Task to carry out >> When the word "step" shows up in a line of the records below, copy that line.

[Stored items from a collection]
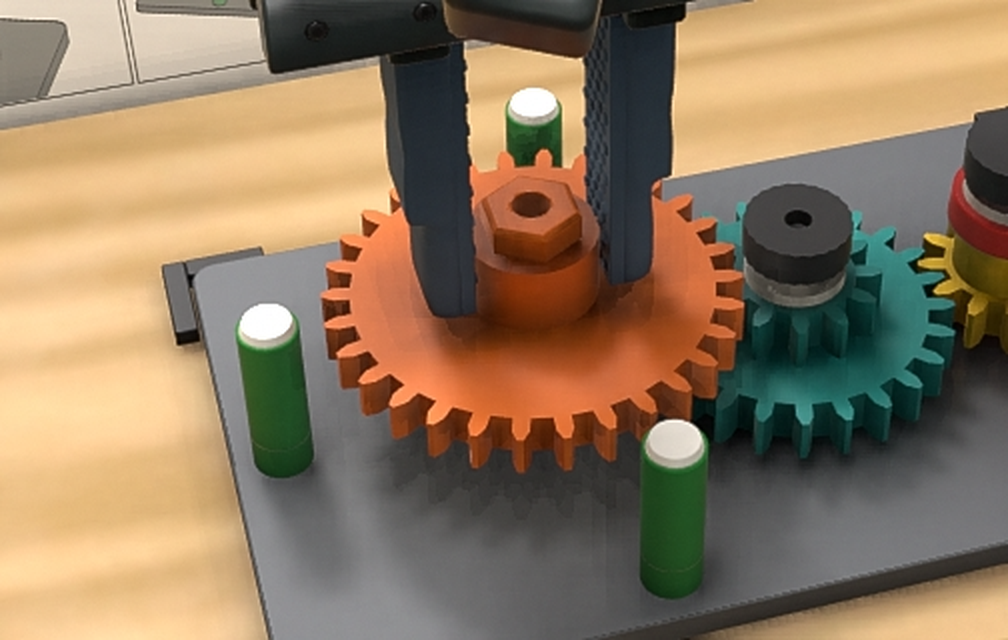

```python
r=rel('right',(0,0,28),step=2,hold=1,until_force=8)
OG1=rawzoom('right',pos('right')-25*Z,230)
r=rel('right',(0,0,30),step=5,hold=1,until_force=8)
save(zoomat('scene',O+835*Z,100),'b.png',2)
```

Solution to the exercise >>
r=rel('right',(0,0,28),step=2,hold=1,until_force=8)
r=rel('right',(0,0,30),step=5,hold=1,until_force=8)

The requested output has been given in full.